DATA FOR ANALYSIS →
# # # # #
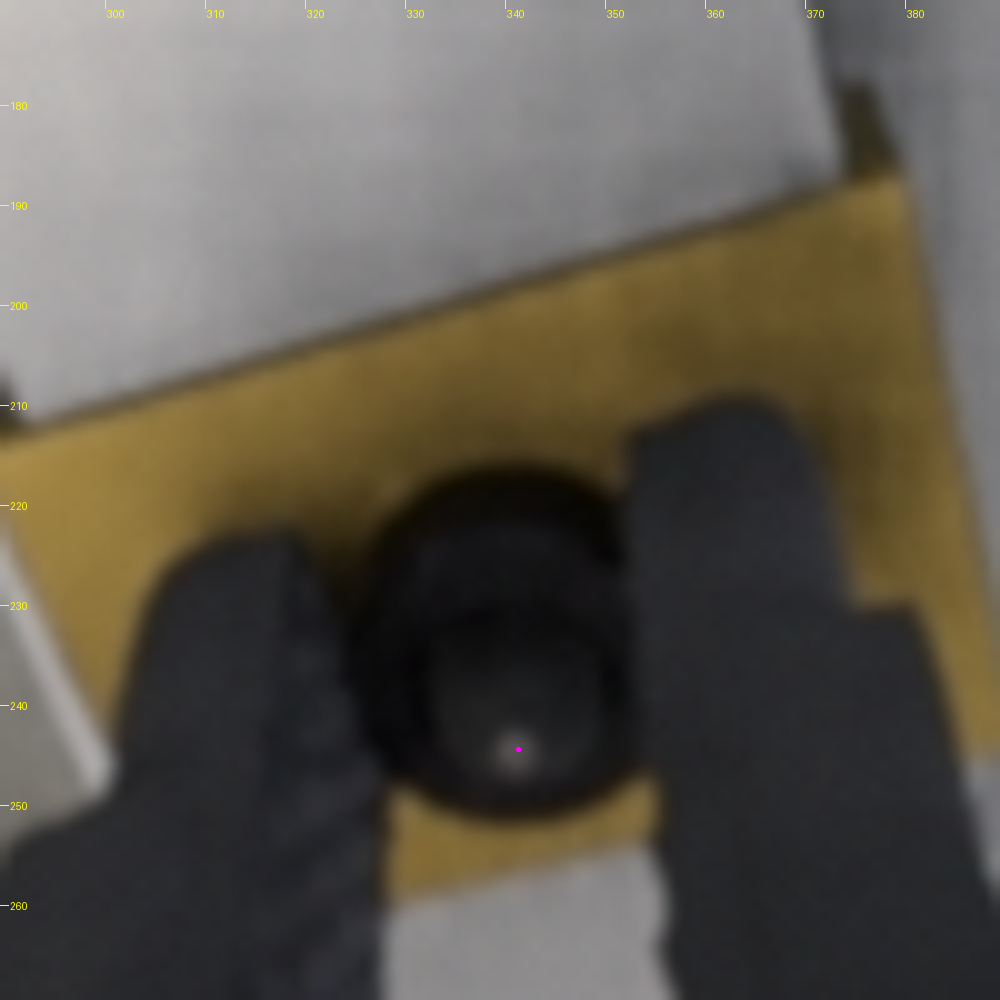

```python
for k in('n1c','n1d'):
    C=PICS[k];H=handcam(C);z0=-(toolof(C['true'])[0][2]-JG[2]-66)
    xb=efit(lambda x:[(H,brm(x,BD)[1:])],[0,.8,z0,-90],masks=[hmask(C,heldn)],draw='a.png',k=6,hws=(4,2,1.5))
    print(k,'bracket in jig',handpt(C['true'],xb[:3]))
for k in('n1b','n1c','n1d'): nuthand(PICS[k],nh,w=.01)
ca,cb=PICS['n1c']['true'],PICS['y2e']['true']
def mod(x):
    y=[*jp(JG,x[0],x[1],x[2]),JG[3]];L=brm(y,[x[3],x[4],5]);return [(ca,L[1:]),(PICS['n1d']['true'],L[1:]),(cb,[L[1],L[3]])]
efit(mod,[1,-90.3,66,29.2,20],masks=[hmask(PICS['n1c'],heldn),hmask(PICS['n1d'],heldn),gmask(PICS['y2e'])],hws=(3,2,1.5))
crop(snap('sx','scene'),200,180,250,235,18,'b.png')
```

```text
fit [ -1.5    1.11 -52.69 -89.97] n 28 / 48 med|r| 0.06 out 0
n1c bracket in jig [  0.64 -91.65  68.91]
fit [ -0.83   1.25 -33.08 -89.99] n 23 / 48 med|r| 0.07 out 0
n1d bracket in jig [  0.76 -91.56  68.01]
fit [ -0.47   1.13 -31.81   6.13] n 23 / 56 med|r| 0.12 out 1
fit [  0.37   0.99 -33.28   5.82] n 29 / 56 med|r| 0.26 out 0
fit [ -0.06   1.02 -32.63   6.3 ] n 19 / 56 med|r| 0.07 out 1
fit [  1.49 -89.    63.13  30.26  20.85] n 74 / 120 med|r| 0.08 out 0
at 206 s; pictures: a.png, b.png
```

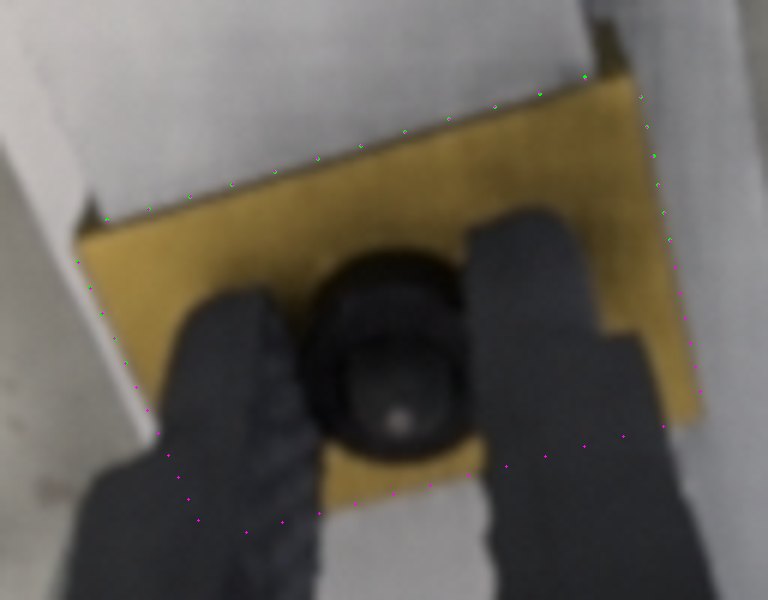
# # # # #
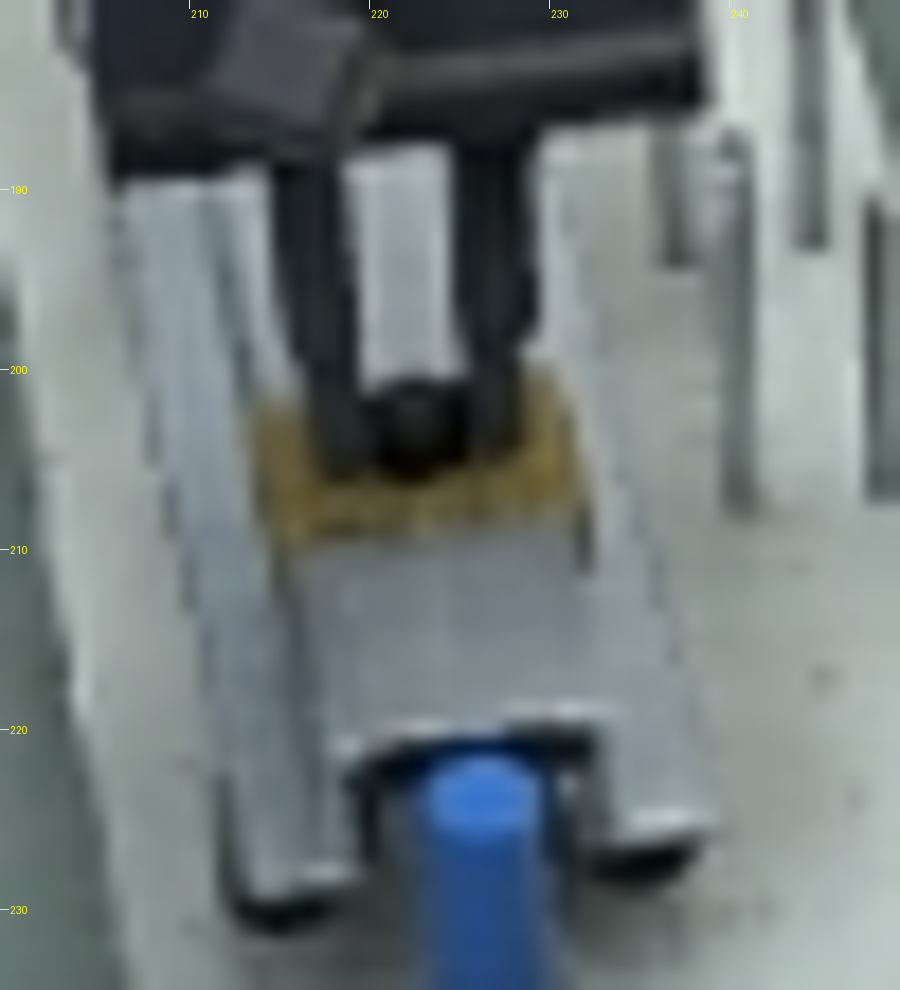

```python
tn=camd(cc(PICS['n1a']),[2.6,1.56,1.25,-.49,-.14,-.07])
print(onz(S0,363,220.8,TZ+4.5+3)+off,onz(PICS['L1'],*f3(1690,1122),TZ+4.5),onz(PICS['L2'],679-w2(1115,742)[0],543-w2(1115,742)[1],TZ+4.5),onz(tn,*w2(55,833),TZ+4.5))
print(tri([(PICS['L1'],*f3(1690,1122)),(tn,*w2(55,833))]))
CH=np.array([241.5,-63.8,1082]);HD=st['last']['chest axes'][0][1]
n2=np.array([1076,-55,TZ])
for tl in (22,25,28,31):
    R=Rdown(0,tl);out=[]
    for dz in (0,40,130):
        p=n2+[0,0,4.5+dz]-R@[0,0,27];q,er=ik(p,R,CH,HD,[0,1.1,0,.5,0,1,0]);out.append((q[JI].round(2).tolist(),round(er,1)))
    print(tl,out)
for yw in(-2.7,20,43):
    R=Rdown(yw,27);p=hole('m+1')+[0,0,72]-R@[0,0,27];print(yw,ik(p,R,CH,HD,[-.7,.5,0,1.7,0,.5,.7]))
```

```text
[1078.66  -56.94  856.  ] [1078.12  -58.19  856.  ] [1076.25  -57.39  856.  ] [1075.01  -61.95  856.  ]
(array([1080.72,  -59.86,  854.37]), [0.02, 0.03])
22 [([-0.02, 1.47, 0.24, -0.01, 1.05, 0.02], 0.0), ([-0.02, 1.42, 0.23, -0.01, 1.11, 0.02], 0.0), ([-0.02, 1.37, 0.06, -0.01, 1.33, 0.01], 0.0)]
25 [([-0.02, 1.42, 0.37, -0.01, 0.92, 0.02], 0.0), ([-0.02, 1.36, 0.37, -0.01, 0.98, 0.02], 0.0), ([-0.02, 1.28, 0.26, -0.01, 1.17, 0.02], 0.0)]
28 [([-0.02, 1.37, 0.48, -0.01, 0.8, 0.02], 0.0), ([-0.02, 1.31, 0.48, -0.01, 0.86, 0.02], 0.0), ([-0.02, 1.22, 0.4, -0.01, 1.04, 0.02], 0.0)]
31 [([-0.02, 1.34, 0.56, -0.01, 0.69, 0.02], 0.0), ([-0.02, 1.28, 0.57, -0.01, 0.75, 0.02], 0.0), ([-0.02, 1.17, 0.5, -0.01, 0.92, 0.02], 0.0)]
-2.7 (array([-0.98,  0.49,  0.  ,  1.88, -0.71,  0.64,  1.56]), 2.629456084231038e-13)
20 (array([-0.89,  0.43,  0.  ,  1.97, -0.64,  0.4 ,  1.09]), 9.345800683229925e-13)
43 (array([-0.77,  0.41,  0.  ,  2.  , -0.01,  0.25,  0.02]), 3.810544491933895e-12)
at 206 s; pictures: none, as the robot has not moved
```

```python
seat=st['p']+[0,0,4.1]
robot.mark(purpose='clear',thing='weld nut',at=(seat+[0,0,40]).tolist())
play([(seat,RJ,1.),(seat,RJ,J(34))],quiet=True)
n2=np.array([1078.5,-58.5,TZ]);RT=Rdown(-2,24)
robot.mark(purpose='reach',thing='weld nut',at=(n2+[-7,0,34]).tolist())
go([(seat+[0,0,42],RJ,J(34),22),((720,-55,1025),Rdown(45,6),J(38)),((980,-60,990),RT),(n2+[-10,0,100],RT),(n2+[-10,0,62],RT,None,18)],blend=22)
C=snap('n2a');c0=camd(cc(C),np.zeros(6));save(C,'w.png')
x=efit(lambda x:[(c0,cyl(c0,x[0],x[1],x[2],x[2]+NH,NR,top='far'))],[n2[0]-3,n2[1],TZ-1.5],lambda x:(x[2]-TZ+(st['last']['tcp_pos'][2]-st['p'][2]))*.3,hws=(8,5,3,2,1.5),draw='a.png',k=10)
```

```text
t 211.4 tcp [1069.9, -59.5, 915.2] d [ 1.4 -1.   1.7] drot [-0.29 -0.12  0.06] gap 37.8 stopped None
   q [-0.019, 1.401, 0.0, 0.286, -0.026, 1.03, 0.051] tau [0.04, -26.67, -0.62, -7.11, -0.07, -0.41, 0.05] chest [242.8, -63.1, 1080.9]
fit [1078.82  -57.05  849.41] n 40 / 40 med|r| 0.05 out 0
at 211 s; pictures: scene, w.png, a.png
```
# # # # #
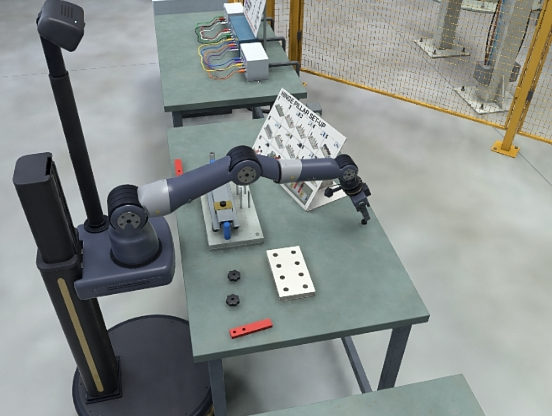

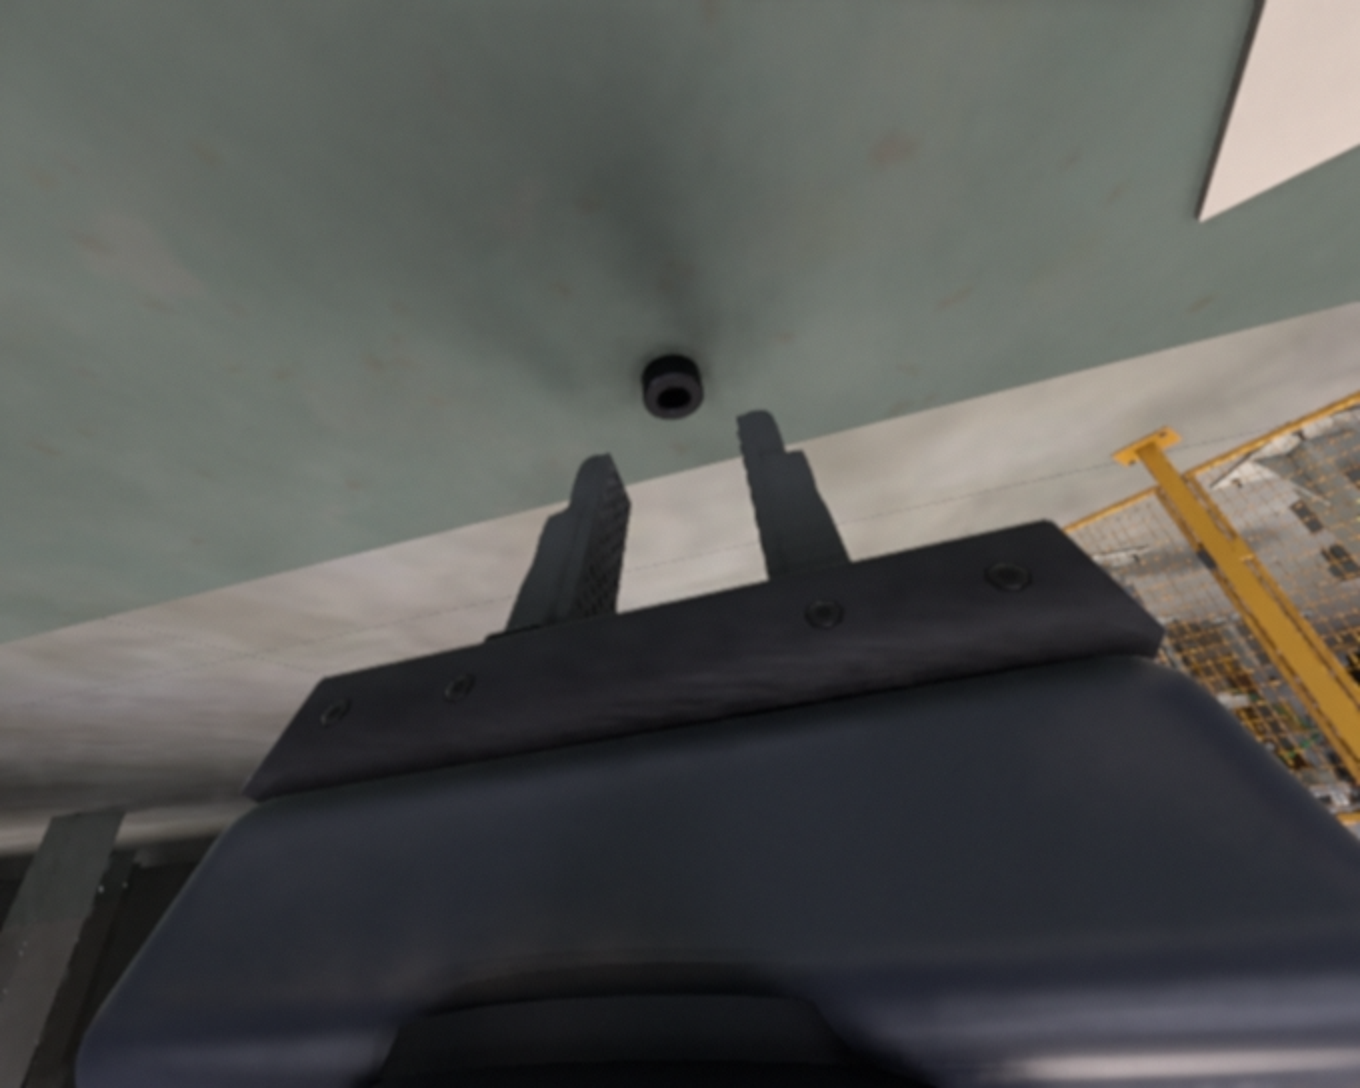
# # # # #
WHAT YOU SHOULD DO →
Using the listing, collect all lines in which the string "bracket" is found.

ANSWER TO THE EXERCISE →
    print(k,'bracket in jig',handpt(C['true'],xb[:3]))
n1c bracket in jig [  0.64 -91.65  68.91]
n1d bracket in jig [  0.76 -91.56  68.01]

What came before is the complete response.